Il rappelle que les exigences constitutionnelles résultant des dispositions des dixième et onzièmes alinéas du Préambule de la Constitution de 1946 impliquent la mise en œuvre d’une politique de solidarité nationale en faveur des personnes défavorisées.
Si le législateur peut prendre à l’égard des étrangers des dispositions spécifiques, il lui appartient de respecter les libertés et droits fondamentaux de valeur constitutionnelle reconnus à tous ceux qui résident sur le territoire de la République. Ils doivent cependant être conciliés avec la sauvegarde de l’ordre public qui constitue un objectif de valeur constitutionnelle. En outre, les étrangers jouissent des droits à la protection sociale, dès lors qu’ils résident de manière stable et régulière sur le territoire français.
Si les exigences constitutionnelles précitées ne s’opposent pas à ce que le bénéfice de certaines prestations sociales dont jouissent les étrangers en situation régulière sur le territoire français soit soumis à une condition de durée de résidence ou d’activité, cette durée ne saurait être telle qu’elle prive de garanties légales ces exigences.

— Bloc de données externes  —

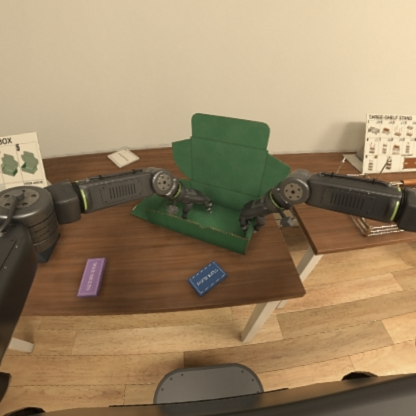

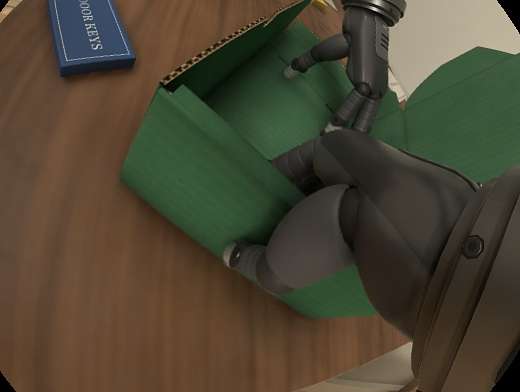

C’est à cette aune que le Conseil constitutionnel a contrôlé l’article 1er de la proposition de loi. Modifiant plusieurs dispositions du code de la construction et de l’habitation, du code de la sécurité sociale et du code de l’action sociale et des familles, cet article prévoit que les étrangers en situation régulière non ressortissants de l’Union européenne ne bénéficient du droit au logement, de l’aide personnelle au logement, des prestations familiales et de l’allocation personnalisée d’autonomie que s’ils justifient d’une durée minimale de résidence stable et régulière en France ou d’affiliation à un régime obligatoire de sécurité sociale au titre d’une activité professionnelle en France.
Le Conseil constitutionnel juge que, en subordonnant le bénéfice de prestations sociales, dont certaines sont au demeurant susceptibles de présenter un caractère contributif, pour l’étranger en situation régulière non ressortissant de l’Union européenne, à une condition de résidence en France d’une durée d’au moins cinq ans ou d’affiliation au titre d’une activité professionnelle d’une durée d’au moins trente mois, les dispositions de l’article 1er portent une atteinte disproportionnée à ces exigences. Elles sont donc contraires à la Constitution.
Par conséquent, conformément à sa jurisprudence, le Conseil juge, sans qu’il n’ait à se prononcer sur la conformité à la Constitution de ses autres dispositions, que la proposition de loi ne remplit pas la condition prévue au 3 ° de l’article 45-2 de l’ordonnance du 7 novembre 1958.